かつてわたしは文学というものに過度な期待をしていました。世界一の小説、史上最高の文学には、人生観を変えるような力があるものと思いこんでいました。ふつうの人が知り得ないような深淵の知恵が描かれていると信じていました。文学の正体、それが私は知りたかったのです。読書という心の旅をしながら、私は書物のどこかに「隠されている人生の真理」があるのではないかと探してきました。たとえば聖書やお経の中に。玄奘が大乗のお経の中に人を救うための真実が隠されていると信じていたように。

しかし聖書にもお経にも世界的文学の中にも、そんなものはありませんでした。

世界的傑作とされるトルストイ『戦争と平和』を読み終わった後に、「ああ、これだったのか! 知りたかった文学の正体がわかった!」と私は感じたことがありました。最後にそのエピソードをお話ししましょう。

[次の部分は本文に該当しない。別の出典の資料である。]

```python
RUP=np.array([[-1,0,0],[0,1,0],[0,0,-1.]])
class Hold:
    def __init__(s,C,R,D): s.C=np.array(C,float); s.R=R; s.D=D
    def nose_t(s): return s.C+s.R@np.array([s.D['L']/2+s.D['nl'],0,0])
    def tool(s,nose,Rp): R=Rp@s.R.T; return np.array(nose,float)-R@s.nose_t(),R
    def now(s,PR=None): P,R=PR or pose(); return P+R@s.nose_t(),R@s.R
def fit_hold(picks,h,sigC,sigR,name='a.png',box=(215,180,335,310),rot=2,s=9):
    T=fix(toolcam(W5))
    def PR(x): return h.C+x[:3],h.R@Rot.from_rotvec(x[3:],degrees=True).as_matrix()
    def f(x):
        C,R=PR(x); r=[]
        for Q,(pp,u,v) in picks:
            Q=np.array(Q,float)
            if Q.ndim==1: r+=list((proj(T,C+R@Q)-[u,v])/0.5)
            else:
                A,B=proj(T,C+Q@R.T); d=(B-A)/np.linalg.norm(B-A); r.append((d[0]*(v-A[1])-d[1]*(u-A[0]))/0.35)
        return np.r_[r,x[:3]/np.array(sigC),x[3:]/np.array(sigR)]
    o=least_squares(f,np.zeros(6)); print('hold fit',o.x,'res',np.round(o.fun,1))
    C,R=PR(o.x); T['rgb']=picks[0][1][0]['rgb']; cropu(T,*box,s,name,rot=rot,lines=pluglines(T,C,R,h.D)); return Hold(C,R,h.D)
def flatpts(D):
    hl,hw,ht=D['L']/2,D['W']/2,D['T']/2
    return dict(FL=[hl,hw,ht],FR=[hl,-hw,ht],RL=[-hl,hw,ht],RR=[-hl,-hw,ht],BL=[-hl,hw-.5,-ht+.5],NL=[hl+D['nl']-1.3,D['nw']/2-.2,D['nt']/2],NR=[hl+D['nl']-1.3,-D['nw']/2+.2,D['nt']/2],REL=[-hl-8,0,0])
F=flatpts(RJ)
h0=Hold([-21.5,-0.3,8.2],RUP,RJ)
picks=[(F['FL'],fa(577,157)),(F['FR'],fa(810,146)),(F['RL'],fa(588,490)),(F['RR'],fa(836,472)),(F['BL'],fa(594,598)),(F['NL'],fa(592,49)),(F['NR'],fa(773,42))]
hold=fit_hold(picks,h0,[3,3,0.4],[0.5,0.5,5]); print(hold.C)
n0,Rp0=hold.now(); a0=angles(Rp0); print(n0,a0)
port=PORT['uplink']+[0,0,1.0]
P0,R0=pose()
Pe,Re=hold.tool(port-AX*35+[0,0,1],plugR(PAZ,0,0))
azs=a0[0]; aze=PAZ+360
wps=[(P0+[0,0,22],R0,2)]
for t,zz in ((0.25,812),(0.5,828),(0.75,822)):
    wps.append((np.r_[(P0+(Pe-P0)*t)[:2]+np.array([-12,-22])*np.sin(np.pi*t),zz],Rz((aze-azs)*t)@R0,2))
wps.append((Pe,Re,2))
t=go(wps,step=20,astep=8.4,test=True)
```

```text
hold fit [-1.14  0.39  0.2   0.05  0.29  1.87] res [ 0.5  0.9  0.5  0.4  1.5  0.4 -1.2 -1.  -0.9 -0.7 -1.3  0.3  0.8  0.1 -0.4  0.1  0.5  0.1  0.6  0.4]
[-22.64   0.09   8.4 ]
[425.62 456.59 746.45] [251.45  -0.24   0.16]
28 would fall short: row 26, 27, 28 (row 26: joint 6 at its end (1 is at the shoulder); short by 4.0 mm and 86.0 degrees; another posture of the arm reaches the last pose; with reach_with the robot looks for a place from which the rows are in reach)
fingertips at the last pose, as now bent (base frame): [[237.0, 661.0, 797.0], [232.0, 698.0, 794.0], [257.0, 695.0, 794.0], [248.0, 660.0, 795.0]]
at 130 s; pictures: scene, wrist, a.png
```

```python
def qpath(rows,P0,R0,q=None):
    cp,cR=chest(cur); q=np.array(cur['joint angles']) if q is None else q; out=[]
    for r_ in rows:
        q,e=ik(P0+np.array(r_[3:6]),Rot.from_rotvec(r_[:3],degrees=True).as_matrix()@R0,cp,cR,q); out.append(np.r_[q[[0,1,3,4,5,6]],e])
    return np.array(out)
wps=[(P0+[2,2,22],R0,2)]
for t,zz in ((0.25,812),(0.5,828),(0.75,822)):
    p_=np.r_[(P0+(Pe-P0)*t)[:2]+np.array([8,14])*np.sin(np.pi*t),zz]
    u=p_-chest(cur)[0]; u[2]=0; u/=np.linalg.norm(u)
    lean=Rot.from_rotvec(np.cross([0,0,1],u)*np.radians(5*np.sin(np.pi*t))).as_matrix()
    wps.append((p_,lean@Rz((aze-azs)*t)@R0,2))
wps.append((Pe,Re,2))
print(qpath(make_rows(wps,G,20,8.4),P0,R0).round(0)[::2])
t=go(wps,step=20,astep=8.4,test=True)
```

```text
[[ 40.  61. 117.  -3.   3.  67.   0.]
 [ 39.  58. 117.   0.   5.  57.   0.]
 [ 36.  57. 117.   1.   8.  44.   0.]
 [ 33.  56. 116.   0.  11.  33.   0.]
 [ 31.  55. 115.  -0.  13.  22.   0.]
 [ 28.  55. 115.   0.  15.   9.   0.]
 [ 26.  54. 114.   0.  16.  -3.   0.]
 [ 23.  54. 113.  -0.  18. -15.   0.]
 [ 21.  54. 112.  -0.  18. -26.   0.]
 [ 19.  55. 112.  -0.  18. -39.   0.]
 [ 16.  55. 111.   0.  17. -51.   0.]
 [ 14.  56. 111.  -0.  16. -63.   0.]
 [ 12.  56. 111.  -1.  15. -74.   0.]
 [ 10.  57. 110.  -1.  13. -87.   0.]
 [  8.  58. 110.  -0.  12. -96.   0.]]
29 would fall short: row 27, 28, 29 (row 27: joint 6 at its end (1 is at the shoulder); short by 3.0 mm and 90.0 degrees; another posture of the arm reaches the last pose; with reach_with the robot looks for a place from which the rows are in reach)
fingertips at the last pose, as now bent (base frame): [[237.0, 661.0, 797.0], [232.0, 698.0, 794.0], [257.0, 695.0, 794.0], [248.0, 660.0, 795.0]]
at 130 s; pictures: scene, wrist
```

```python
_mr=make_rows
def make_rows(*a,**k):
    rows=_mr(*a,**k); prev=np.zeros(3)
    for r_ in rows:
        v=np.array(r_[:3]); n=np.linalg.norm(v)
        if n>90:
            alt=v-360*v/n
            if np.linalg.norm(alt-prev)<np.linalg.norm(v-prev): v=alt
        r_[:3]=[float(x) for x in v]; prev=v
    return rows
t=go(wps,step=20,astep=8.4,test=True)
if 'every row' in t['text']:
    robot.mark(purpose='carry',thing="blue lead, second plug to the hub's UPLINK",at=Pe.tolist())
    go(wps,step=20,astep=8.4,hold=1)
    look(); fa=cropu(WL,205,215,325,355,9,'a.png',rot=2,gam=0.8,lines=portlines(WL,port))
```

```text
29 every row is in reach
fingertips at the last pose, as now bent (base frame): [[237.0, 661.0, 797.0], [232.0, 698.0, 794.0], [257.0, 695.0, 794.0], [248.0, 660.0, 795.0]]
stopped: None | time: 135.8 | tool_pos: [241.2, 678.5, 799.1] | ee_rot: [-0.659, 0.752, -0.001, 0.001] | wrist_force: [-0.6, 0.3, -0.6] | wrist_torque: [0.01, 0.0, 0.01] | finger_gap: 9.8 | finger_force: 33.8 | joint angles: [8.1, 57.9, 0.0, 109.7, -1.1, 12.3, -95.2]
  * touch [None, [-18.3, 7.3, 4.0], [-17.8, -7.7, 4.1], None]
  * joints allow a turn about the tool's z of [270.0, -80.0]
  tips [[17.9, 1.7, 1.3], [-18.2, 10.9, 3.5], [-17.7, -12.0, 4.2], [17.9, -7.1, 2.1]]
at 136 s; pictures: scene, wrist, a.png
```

すべての物語を終えた後、最後に作品のテーマについて、トルストイ本人の自作解題がついていました。長大な物語は何だったのか。どうしてトルストイは『戦争と平和』を書いたのか、何が描きたかったのか、すべてがそこで明らかにされています。それは、ナポレオンの戦争という歴史的な事件に巻き込まれていく人々を描いているように見えて、実は人々がナポレオンの戦争を引き起こしたのだ、という逆説でした。

『戦争と平和』のメインテーマは、はっきりいってたいした知恵ではありません。通いなれた道から追い出されると万事休すと考えがちですが、実はその時はじめて新しい善いものがはじまるのです。命ある限り、幸福はあります——これが『戦争と平和』のメインテーマであり、戦争はナポレオンの意志が起こしたものではなく、時代のひとりひとりの決断の結果起こったのだ、というのが、戦争に関する考察でした。最高峰の文学といっても、たかがその程度なのです。それをえんえんと人間の物語を語り継いだ上で語っているだけなのでした。

その時ようやく文学の正体がわかりました。この世の深淵の知恵を見せてくれる魔術のような書なんて、そんなものはないのです。ストーリーをえんえんと物語った上で、さらりと述べるあたりまえの結論、それが文学というものの正体なのでした。